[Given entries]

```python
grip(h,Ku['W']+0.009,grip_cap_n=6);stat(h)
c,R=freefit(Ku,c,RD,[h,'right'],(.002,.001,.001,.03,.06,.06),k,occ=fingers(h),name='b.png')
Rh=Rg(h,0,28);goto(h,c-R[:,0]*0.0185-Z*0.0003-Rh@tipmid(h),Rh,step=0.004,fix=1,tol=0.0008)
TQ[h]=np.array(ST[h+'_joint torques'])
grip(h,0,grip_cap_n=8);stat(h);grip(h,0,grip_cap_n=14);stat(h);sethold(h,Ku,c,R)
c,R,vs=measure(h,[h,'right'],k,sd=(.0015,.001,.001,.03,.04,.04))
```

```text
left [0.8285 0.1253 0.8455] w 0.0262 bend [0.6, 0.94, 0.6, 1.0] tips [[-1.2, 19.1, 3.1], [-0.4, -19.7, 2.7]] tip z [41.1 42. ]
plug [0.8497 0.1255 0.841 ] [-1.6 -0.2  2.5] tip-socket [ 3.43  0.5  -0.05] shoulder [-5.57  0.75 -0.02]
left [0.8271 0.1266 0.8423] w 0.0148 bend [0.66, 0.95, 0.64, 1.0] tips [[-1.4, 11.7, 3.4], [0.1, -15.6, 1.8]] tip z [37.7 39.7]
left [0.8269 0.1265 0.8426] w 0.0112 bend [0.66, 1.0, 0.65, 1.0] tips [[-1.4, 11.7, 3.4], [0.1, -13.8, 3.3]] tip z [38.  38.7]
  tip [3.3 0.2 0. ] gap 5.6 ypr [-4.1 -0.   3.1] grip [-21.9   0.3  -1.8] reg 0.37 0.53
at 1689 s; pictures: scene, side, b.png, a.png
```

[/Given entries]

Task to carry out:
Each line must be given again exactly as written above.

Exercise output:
```python
grip(h,Ku['W']+0.009,grip_cap_n=6);stat(h)
c,R=freefit(Ku,c,RD,[h,'right'],(.002,.001,.001,.03,.06,.06),k,occ=fingers(h),name='b.png')
Rh=Rg(h,0,28);goto(h,c-R[:,0]*0.0185-Z*0.0003-Rh@tipmid(h),Rh,step=0.004,fix=1,tol=0.0008)
TQ[h]=np.array(ST[h+'_joint torques'])
grip(h,0,grip_cap_n=8);stat(h);grip(h,0,grip_cap_n=14);stat(h);sethold(h,Ku,c,R)
c,R,vs=measure(h,[h,'right'],k,sd=(.0015,.001,.001,.03,.04,.04))
```

```text
left [0.8285 0.1253 0.8455] w 0.0262 bend [0.6, 0.94, 0.6, 1.0] tips [[-1.2, 19.1, 3.1], [-0.4, -19.7, 2.7]] tip z [41.1 42. ]
plug [0.8497 0.1255 0.841 ] [-1.6 -0.2  2.5] tip-socket [ 3.43  0.5  -0.05] shoulder [-5.57  0.75 -0.02]
left [0.8271 0.1266 0.8423] w 0.0148 bend [0.66, 0.95, 0.64, 1.0] tips [[-1.4, 11.7, 3.4], [0.1, -15.6, 1.8]] tip z [37.7 39.7]
left [0.8269 0.1265 0.8426] w 0.0112 bend [0.66, 1.0, 0.65, 1.0] tips [[-1.4, 11.7, 3.4], [0.1, -13.8, 3.3]] tip z [38.  38.7]
  tip [3.3 0.2 0. ] gap 5.6 ypr [-4.1 -0.   3.1] grip [-21.9   0.3  -1.8] reg 0.37 0.53
at 1689 s; pictures: scene, side, b.png, a.png
```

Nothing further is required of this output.